Qualcuno, che si trova là per lo stesso motivo, risale veloce, in una manciata di minuti, fino a Vial per dare l’allarme. Il 118 attiva la Stazione del Soccorso Alpino di Belluno e l’elisoccorso.
Tre volontari arrivano sul posto in pochi minuti. Uno di loro, addirittura, in qualche decina di secondi.
Mettono la donna in posizione di sicurezza, lavano e proteggono la profonda ferita alla testa. Cercano poi di sistemarla in una posizione antalgica, per limitare quanto possibile il dolore.
Poco dopo arriva anche l’équipe dell’elisoccorso: medico, infermiere e tecnico di elisoccorso. Vengono calati con precisione nei pressi del luogo dell’incidente.
Nessuna parola di troppo.
Ognuno sa cosa fare.
Si lavora insieme, con quella sintonia che nasce dall’esperienza, dalla conoscenza e dalla fiducia reciproca. Giulia viene stabilizzata e le viene somministrato un potente antidolorifico.
Poi la barella.
Piano.
Con attenzione.
Fa male.
Giulia grida dal dolore.
Bisogna traslarla per una decina di metri, quel tanto che serve per raggiungere il punto adatto all’evacuazione con il verricello.
Si richiama l’elicottero.
Una zanzara gialla scende nell’Ardo, smuovendo l’aria della valle e increspando l’acqua del torrente. Non punge e non dà fastidio. Ha soltanto quel rumore, lontanamente simile al ronzio di quell’insetto.

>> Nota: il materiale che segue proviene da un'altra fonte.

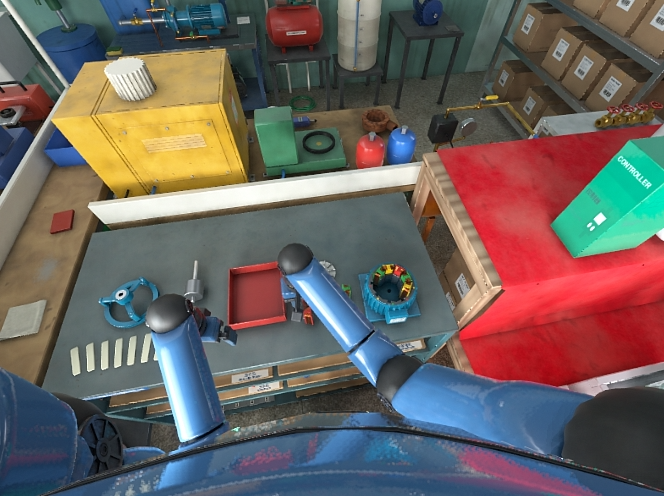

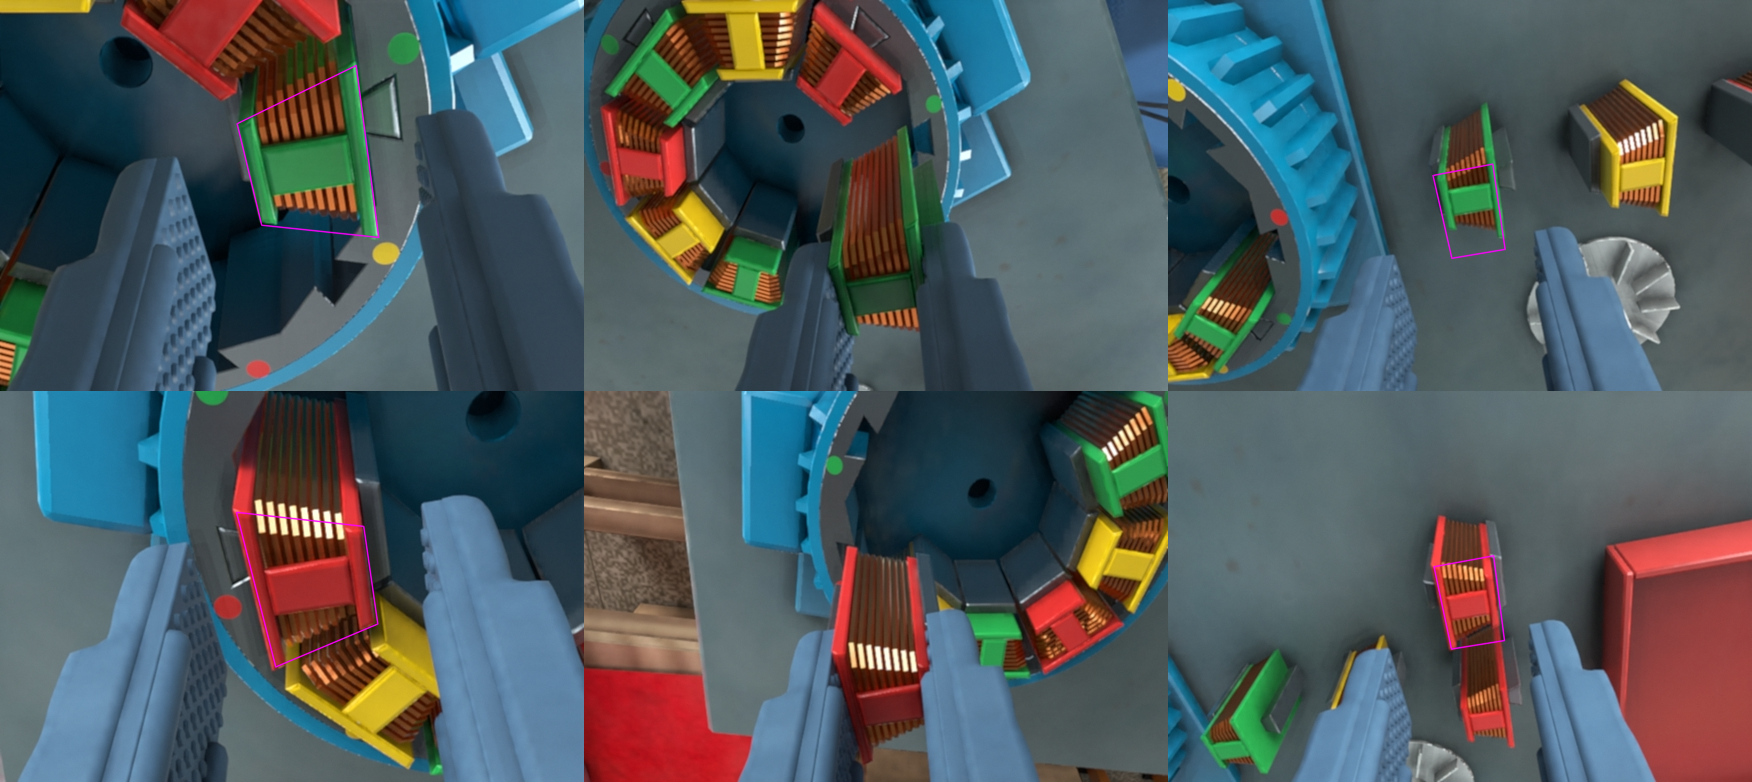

Recupera Giulia e il personale sanitario.
Il tecnico di elisoccorso, Luigi, è l’ultimo a essere verricellato. L’ultimo a lasciare il luogo dell’intervento.
Poi torna il silenzio.
I volontari della Stazione di Belluno raccolgono le bende sporche, gli involucri di plastica dei farmaci e quanto rimasto a terra durante il soccorso. Ne fanno una piccola borsa improvvisata, perché anche dopo un intervento il terreno deve rimanere pulito.
Poi accompagnano l’amica a recuperare l’auto, più sopra, a Case Bortot.
Un altro volontario raggiunge il Pronto Soccorso. Porta informazioni e ne raccoglie altre, cercando di favorire quello scambio di notizie che, in momenti come questi, diventa prezioso soprattutto per chi aspetta e per i familiari.
Perché anche questi piccoli gesti fanno parte del soccorso.
Non finiscono nei comunicati.
Non fanno rumore.
Non si vedono nelle fotografie.
Ma ci sono.
Questa volta finisce bene.
Ed è, senza dubbio, la notizia più bella.
Buona guarigione, Giulia.
Una vicenda che, come purtroppo alle volte accade, avrebbe potuto concludersi con il più nefasto degli esiti ma, che, fortunatamente, è terminata con il più sperato e felice dei finali.